Русская поэтика, русская просодия, лексика, – традиция, в конце концов, – ведет себя как мать, пожирающая собственных детей, практически не оставляя априорно иноязычному автору сохранять особенности – не то чтобы описания, но даже видения, внутреннего и внешнего.

Она, бесспорно, пожрала киргиза Айтматова; думаю, достаточно обкорнала горячо любимого мною белоруса Быкова; сослужила недобрую службу чувашу Айги. И без того заикавшийся, пациент стал попросту темным (не Темным, увы!), благодаря чему закрепил за собой сомнительное звание главного шамана страны. Особо жестоко обошлась с евреями, склонив к вульгарному трамвайному акценту Бабеля, выхолостив Самойлова, подменив Бродскому высокую семитскую задышливость резиновой рациональной жвачкой.

Отчего Бродскому не идет холодный рационализм, как идет он Милошу и прочим «католикам»? Бродский – еврей, и по типу восприятия не может быть индивидуалистом. Он в принципе не может рассуждать в диалоге с божеством, ибо последнее не говорит с ним, но говорит, посредством его, с евреями. Еврейские пророки вообще не могли быть – Шишков, прости! – интровертами, эзотериками, поскольку к ним никто и не обращался, так что не с чего было погружаться в себя, ничего не толкуя.

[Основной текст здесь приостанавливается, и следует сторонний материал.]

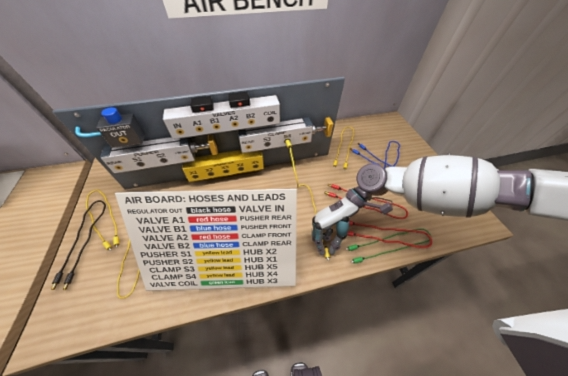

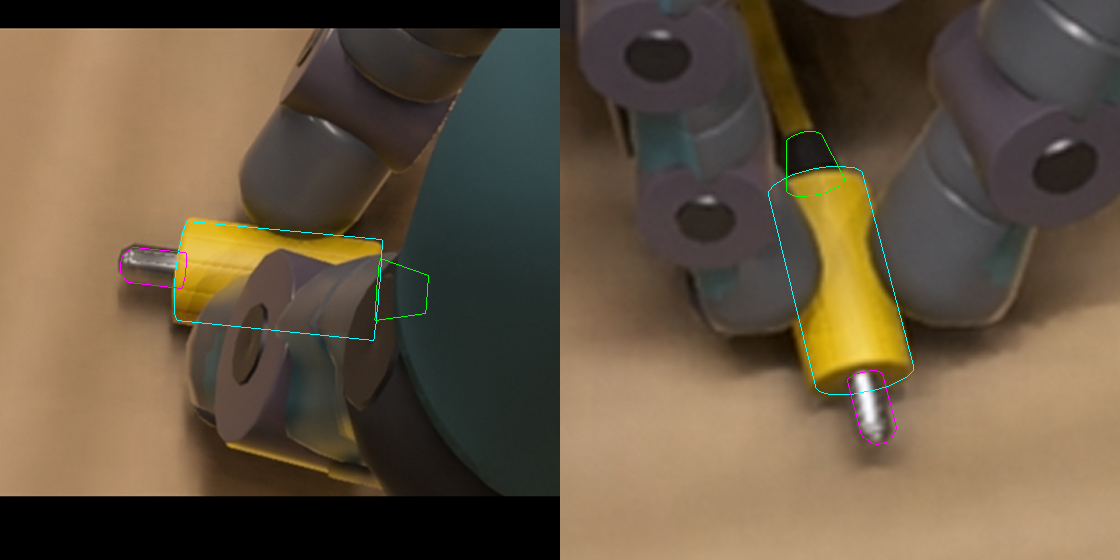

Скопческая проницательность, преподносящая зло как материально-техническую базу культуры, отрабатывает свою правоту в душном воздухе, обожженном до младенческой красноты наждаком пустыни. Нужно сдаться на ее милость, чтобы, довольствуясь двумя-тремя ходами на местном пейзаже, спастись, избежав служения чужому злу.

Некое дикарское восхищение консервными банками фильмов и мишурой магнитофонных бобин на фоне мудрого ведения достаточности горсти песка и капли амальгамы для наслаждения смутной и зыбкой многогранностью бытия.

Открытие мира странником, плывущим на стеклянном корабле, с посохом, рассыпающимся при ударе о сушу; с аллергической реакцией на сам сюжет путешествия: отсюда страсть к комментированию собственных стихов – в контексте, но вне контакта со стихией, их породившей.

Древняя память, ныне утраченная, или, по Фоменко, пока что не обретенная. Поиск соответствий там, где их нет, и подозрение (прозрение?) случайности в областях четкой зависимости и заведомой обусловленности.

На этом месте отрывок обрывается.